Becoming a professional sig warrior is no easy task. Many warriors will spend countless hours training for this. A devoted sig warrior will use a better part of his life perfecting his brushing skillz. Once a sig warrior's brushing skillz can produce enough depth, he will be knighted by Sir Paul McCartney.
He is officially pro!
After becoming an officially ranked Professional Artist, the sig warrior can either stay at NSL and receive handjobs daily from budding sig warriors, or graduate to the professional art world of deviantart.com.
List of Noteworthy Pros
- Adam Sandler
- Jesus
- The Elephant Man
- Flash Gordon
Ripping
Ripping is the act of using someone else's sig in any way without consent. Ripping is serious fucking business, therefore some sig rippers will go through great lengths in trying to hide their crime.
Sig makers take great pride in their work, and will prosecute to the furthest extent of the law if you are found ripping their art.
Hypocrisy
The thing is, every sig is a rip of something else. Sigs are collages of other peoples' work. A sig is comprised of brushes (not made by the sig maker), a render (not rendered by the sig maker) and shitty Photoshop effects (not programmed by the sig maker).
Drama
For lulz and guaranteed drama, raid a sig forum and rip everyones sigs.
Confusion
There is an awful lot of confusion between legitimate, actual banner art (such as insignias, recognizable logos, etc.) and sig black person. For one, most graphic and web designers would spend anywhere between two hours to two weeks of careful thought and planning to work on their company's design, page layout graphics, etc. A signature designer, on the other hand, can usually make their piece in about 10 minutes thanks to Jew magic and CS3. Thus, in many communities, people who make signatures feel that they are better than most graphic designers because their commissions takes less time to finish. Of course, when quality isn't an issue, it's not surprising that people would be able to get so much hard work done.
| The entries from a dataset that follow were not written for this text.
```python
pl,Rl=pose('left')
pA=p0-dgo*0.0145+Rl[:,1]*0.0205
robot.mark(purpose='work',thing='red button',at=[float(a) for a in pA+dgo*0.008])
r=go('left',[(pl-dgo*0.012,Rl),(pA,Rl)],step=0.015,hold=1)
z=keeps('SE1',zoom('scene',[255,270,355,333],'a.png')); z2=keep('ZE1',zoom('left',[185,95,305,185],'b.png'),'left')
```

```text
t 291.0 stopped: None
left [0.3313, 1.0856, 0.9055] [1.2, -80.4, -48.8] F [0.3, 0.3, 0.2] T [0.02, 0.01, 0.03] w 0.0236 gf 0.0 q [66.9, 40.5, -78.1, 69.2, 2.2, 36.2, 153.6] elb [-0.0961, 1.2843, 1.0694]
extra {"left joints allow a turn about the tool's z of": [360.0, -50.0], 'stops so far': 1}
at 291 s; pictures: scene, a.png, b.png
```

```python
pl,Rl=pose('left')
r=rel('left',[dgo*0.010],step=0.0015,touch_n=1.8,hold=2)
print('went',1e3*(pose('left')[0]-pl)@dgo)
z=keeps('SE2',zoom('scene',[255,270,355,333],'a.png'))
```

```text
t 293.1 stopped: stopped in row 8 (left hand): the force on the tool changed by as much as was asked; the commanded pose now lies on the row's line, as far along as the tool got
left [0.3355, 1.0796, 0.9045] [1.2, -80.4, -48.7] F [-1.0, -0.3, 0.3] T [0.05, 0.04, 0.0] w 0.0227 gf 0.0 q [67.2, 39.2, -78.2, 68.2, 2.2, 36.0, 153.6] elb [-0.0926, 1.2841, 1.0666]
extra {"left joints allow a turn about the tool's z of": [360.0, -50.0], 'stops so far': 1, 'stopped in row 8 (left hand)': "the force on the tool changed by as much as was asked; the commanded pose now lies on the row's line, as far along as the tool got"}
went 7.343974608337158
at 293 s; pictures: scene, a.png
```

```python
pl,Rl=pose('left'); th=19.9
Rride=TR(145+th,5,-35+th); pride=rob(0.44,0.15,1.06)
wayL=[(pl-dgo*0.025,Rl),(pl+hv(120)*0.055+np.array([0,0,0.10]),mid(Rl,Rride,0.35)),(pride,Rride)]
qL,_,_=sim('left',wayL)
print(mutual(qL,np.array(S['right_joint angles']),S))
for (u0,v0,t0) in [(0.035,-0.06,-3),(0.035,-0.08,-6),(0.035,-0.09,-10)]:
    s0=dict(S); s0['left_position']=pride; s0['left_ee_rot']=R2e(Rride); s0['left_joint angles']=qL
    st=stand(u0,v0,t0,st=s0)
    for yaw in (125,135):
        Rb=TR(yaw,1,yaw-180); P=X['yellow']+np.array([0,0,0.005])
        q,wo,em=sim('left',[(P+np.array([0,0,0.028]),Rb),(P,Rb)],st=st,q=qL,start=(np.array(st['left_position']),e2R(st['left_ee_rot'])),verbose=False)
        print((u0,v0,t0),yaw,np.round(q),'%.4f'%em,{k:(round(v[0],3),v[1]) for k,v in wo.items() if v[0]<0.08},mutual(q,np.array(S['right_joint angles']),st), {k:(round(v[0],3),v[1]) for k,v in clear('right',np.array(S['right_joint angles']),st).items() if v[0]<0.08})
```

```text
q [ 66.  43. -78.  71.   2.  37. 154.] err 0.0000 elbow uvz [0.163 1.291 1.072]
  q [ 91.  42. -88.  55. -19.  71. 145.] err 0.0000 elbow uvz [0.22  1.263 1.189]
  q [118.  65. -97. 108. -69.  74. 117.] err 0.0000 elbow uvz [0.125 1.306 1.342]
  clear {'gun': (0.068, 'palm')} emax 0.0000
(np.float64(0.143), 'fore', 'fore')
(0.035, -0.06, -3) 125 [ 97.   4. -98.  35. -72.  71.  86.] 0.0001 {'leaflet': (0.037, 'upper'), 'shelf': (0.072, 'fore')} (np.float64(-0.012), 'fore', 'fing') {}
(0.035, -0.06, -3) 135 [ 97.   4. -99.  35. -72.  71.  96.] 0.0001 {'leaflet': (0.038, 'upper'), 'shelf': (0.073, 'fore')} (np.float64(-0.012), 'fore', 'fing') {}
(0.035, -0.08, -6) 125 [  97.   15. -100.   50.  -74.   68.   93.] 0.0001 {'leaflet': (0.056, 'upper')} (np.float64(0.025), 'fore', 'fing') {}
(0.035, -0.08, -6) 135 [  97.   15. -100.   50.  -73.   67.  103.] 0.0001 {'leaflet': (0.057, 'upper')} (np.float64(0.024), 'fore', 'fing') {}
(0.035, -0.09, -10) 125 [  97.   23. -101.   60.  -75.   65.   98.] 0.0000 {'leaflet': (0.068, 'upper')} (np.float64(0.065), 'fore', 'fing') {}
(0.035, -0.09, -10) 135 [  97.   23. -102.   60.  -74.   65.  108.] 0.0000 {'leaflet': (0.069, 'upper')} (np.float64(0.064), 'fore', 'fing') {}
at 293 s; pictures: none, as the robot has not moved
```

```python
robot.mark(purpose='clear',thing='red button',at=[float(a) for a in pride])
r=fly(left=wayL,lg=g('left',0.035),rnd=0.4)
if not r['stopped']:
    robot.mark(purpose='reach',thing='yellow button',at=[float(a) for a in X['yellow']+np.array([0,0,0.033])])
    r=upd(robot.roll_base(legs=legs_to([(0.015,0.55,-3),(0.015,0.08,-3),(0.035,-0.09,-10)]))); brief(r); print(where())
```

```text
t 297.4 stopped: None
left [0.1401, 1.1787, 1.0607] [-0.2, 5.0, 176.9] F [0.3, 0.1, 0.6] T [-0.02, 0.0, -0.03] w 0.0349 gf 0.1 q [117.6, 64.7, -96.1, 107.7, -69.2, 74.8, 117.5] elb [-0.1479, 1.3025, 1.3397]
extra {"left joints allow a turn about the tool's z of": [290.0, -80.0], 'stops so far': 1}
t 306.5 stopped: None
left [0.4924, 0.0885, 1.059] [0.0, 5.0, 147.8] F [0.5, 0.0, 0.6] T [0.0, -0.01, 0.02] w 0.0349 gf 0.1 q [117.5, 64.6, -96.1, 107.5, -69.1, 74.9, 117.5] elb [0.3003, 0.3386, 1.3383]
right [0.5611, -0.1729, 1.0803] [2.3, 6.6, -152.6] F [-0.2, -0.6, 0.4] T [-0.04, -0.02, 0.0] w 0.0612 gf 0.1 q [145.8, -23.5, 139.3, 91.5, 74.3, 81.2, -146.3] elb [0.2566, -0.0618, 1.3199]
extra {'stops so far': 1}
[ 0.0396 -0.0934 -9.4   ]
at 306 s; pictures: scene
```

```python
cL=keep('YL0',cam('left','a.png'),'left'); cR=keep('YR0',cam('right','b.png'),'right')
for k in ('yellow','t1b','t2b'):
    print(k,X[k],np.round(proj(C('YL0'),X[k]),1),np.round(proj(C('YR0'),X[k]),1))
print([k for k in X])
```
Please Note: Sig and SIG are equally faggy but opposite in direction.
- A SIG is a Special Interest Group created for the purpose of
directing attention toward serious problems that can result
in tragic losses but often times end up becoming an hero. - A sig is a crappy graphic created for the purpose of
directing attention to one's self.
In the Media
Sigs were made popular by hilarious old meme Zero Wing, when Cats, the game's antagonist, commanded the player to "take off all sigs for great justice." Unfortunately, gamers thought the dialogue was an error in translation, and disregarded the message. Goatse resulted. Scholars still maintain that, had it been taken more seriously, Zero Wing could've made the intertubes over nine-thousand times less ghey. This position is generally known as the Riemann Zeta-Hypothesis.